The climatic controls on the stable carbon isotopic composition (δ13C) of speleothem carbonate are less often discussed in the scientific literature in contrast to the frequently used stable oxygen isotopes. Various local processes influence speleothem δ13C values and confident and detailed interpretations of this proxy are often complex. A better understanding of speleothem δ13C values is critical to improving the amount of information that can be gained from existing and future records. This contribution aims to disentangle the various processes governing speleothem δ13C values and assess their relative importance.
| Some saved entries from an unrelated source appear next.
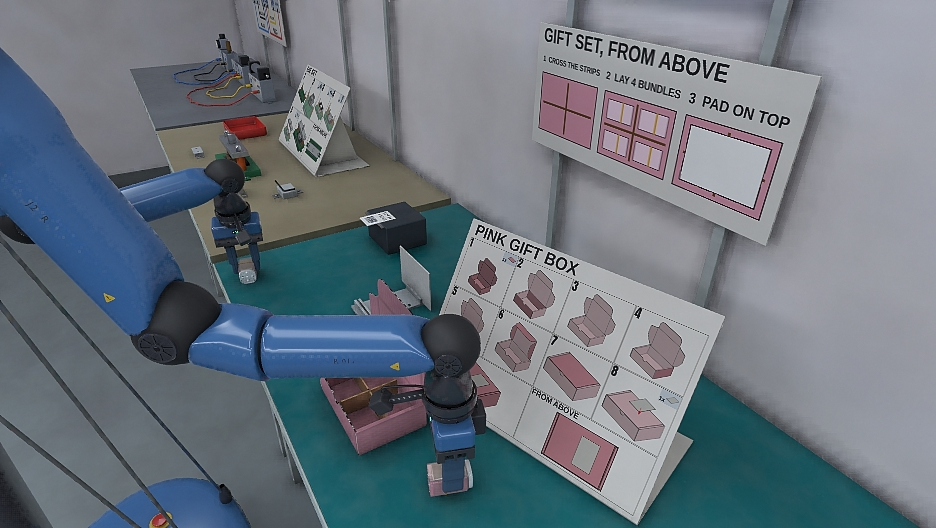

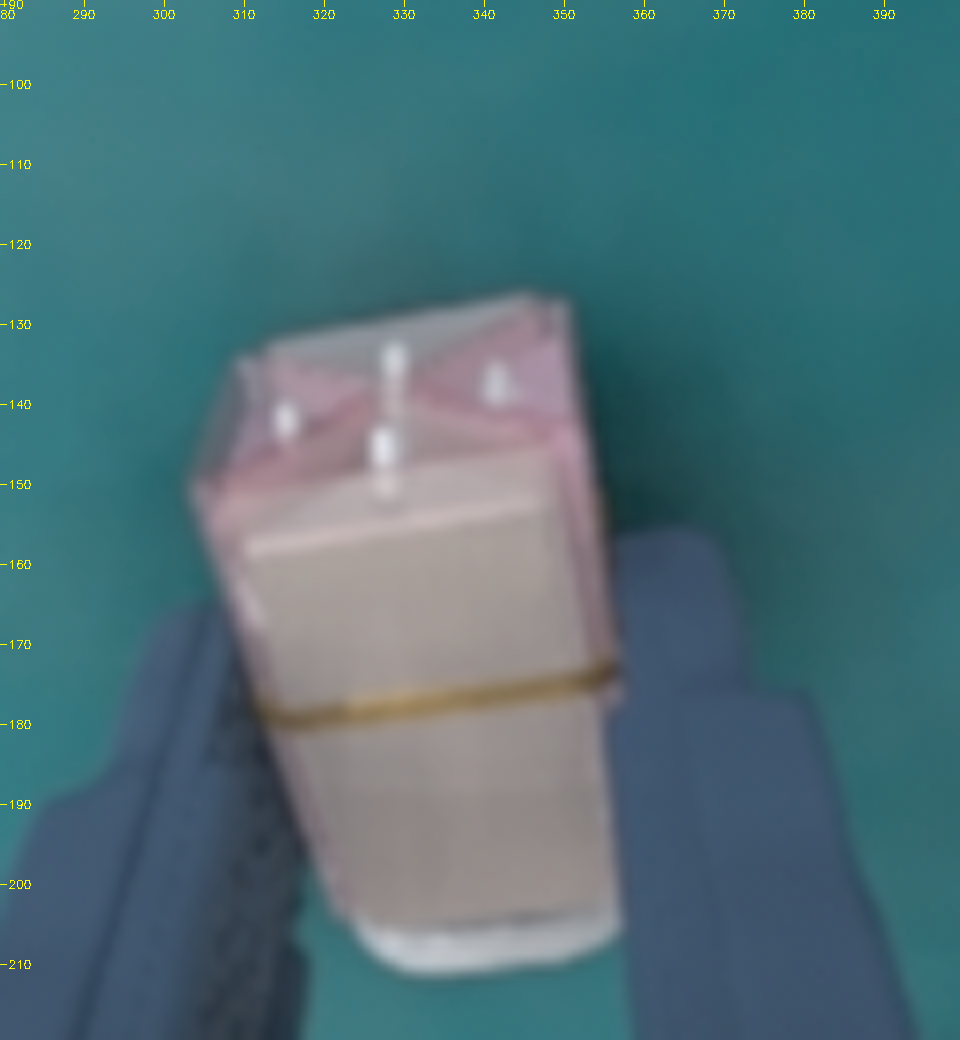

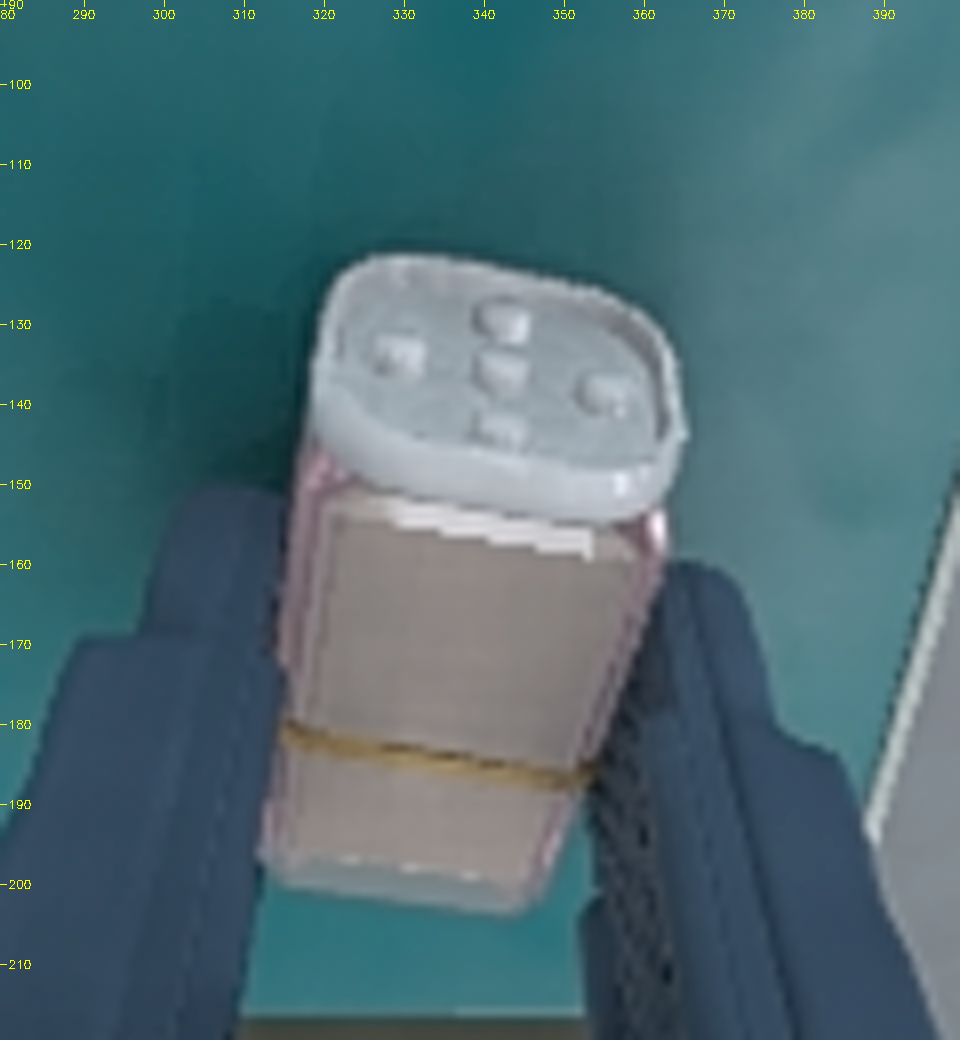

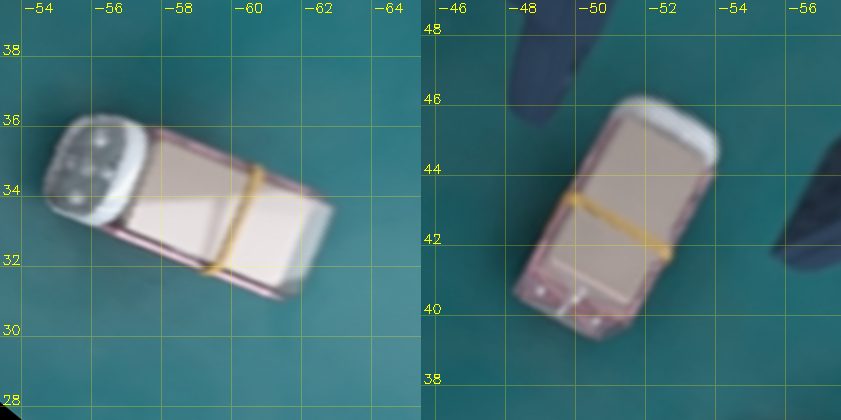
Using a large data set of previously published records we examine the spatial imprint of climate-related processes in speleothem δ13C values deposited post-1900 CE, a period during which global temperature and climate data is readily available. Additionally, we investigate the causes for differences in average δ13C values and growth rate under identical climatic conditions by analysing pairs of contemporaneously deposited speleothems from the same caves. This approach allows to focus on carbonate dissolution and fractionation processes during carbonate precipitation, which we evaluate using existing geochemical models. Our analysis of a large global data set of records reveals evidence for a temperature control, likely driven by vegetation and soil processes, on δ13C values in recently deposited speleothems. Moreover, data-model intercomparison shows that calcite precipitation occurring along water flow paths prior to reaching the top of the speleothem can explain the wide δ13C range observed for concurrently deposited samples from the same cave. We demonstrate that using the combined information of contemporaneously growing speleothems is a powerful tool to decipher controls on δ13C values, which facilitates a more detailed discussion of speleothem δ13C values as a proxy for climate conditions and local soil-karst processes.